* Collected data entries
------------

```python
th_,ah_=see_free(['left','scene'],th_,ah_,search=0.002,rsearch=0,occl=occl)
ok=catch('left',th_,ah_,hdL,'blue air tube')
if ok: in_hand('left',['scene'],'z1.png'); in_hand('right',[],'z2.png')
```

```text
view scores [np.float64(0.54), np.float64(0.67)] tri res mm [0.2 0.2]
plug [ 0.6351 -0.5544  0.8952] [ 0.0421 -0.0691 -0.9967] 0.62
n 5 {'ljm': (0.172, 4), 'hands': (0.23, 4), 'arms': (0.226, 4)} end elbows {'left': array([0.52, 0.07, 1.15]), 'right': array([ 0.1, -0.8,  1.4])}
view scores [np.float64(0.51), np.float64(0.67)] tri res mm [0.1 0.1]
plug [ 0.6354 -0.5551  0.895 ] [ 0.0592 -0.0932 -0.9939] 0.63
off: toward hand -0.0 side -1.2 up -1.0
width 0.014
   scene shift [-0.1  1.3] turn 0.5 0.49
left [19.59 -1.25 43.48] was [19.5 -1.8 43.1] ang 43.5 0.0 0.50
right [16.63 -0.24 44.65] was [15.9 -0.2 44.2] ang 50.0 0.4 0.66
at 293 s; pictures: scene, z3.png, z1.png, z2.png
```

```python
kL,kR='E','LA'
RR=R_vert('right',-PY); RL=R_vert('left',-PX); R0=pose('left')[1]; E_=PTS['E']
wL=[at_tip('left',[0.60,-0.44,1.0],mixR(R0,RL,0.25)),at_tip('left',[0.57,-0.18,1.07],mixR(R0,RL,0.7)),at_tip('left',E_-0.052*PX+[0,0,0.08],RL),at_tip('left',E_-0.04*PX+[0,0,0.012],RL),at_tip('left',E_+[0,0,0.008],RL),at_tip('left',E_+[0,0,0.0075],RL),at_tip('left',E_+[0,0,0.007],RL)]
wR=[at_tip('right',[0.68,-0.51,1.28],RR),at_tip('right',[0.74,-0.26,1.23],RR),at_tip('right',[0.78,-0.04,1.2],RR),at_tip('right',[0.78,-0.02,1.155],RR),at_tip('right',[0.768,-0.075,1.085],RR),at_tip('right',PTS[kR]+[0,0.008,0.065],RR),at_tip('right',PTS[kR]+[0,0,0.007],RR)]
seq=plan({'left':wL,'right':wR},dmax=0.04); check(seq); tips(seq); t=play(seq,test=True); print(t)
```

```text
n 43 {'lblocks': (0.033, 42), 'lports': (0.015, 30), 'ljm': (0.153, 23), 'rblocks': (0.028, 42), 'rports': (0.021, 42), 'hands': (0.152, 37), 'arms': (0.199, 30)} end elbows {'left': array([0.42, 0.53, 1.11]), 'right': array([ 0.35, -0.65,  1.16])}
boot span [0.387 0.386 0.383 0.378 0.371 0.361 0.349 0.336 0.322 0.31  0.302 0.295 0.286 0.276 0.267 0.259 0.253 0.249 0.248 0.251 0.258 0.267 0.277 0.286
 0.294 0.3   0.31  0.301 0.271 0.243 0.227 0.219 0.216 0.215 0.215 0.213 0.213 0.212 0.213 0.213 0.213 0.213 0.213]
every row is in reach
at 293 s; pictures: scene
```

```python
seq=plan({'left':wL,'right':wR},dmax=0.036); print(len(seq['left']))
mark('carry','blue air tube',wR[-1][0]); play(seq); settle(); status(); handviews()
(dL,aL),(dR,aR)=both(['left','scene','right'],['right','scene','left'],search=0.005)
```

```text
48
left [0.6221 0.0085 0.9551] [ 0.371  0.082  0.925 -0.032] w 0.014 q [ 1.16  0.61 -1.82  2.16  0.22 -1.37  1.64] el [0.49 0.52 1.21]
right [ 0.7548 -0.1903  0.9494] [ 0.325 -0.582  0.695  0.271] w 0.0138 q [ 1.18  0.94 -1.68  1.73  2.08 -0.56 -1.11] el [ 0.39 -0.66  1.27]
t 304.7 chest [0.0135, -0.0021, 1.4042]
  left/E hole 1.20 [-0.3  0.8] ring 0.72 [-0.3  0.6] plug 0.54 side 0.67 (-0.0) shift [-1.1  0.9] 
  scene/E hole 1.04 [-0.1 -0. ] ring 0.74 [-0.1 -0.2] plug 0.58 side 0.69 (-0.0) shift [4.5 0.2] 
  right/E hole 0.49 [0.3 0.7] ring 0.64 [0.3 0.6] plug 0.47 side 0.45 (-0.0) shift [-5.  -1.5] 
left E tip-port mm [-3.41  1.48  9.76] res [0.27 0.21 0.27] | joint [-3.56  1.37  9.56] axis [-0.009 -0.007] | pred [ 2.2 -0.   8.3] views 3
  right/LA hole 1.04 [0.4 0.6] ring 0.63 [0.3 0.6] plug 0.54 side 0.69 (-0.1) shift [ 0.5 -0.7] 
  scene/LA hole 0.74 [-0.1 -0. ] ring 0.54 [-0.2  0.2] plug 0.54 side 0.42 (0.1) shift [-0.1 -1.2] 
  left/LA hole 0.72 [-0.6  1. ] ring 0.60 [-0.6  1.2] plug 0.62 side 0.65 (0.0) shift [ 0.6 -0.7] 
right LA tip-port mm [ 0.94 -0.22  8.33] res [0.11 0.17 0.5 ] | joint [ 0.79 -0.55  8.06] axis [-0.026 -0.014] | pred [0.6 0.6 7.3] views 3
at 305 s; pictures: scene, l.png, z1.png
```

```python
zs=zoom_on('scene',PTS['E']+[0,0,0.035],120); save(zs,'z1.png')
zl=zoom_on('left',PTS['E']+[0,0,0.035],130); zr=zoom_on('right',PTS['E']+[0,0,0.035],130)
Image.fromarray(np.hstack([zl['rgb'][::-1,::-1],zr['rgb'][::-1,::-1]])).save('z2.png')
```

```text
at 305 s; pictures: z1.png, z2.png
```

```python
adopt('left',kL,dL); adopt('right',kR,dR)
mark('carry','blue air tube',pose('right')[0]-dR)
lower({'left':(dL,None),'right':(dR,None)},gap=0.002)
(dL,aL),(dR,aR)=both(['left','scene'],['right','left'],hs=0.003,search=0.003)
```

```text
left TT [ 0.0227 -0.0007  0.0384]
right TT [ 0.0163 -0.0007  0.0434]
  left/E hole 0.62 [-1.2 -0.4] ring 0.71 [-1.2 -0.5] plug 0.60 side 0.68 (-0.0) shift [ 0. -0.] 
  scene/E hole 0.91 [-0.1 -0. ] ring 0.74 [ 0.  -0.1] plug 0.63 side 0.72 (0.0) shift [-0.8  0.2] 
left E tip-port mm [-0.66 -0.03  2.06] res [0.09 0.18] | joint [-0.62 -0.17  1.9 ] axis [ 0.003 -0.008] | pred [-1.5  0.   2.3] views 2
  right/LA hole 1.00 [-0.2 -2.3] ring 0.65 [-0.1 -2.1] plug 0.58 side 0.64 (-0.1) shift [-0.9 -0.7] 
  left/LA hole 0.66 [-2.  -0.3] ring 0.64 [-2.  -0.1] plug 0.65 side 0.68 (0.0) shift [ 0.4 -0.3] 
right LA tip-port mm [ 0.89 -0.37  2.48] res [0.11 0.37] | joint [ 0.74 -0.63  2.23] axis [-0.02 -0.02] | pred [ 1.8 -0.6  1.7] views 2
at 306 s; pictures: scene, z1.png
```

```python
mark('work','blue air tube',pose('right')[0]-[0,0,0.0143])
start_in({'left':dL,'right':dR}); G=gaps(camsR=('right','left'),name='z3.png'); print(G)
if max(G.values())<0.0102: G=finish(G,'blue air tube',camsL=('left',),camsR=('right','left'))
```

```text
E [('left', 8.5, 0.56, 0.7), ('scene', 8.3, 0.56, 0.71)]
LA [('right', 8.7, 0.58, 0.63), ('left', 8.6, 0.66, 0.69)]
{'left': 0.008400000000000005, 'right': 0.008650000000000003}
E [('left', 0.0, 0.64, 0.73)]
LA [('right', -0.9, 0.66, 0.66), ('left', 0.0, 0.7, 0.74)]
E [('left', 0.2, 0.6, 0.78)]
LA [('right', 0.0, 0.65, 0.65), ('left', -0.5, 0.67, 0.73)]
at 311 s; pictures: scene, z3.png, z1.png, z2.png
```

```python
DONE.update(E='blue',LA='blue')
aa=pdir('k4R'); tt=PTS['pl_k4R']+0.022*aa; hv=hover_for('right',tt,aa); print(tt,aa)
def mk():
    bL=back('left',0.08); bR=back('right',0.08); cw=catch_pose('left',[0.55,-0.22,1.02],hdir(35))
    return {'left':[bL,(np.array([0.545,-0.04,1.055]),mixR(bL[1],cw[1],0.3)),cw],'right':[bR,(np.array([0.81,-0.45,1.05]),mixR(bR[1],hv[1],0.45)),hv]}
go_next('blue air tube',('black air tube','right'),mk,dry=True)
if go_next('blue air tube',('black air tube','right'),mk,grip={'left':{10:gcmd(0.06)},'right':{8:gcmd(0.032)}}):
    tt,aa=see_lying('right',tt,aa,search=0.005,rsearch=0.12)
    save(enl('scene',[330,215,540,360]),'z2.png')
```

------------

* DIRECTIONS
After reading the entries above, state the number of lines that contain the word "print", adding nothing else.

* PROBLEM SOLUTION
4